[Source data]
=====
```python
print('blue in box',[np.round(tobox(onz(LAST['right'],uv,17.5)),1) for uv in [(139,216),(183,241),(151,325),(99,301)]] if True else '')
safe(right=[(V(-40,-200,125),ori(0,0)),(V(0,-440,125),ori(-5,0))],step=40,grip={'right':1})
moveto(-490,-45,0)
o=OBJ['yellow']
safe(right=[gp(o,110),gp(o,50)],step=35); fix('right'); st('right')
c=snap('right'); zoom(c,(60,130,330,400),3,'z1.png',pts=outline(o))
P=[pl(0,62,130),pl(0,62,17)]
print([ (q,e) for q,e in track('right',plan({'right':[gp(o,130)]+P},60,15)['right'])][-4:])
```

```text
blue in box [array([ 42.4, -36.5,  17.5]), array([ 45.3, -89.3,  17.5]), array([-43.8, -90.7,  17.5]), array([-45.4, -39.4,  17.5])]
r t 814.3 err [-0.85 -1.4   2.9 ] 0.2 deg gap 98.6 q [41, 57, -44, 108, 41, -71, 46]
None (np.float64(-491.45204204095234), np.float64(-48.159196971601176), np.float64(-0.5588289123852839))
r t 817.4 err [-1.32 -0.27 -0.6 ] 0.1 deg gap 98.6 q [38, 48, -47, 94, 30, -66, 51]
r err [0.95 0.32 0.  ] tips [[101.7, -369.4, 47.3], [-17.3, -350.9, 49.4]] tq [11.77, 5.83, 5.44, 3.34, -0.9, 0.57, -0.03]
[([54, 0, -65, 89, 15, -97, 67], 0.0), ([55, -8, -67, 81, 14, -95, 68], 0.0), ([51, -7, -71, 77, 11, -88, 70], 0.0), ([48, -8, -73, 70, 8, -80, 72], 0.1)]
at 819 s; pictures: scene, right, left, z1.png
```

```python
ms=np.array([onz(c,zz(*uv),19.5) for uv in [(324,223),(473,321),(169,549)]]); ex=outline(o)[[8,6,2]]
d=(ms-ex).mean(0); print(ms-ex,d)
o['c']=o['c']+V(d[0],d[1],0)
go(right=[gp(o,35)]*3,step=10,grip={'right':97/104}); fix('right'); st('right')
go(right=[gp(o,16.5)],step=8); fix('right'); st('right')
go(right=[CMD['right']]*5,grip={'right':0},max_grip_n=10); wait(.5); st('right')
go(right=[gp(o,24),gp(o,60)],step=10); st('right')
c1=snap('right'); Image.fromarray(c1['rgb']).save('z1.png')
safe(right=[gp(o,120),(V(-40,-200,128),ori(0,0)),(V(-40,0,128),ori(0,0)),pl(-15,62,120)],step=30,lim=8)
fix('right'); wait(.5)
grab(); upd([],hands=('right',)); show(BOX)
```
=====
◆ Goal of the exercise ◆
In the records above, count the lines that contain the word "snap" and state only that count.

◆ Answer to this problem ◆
2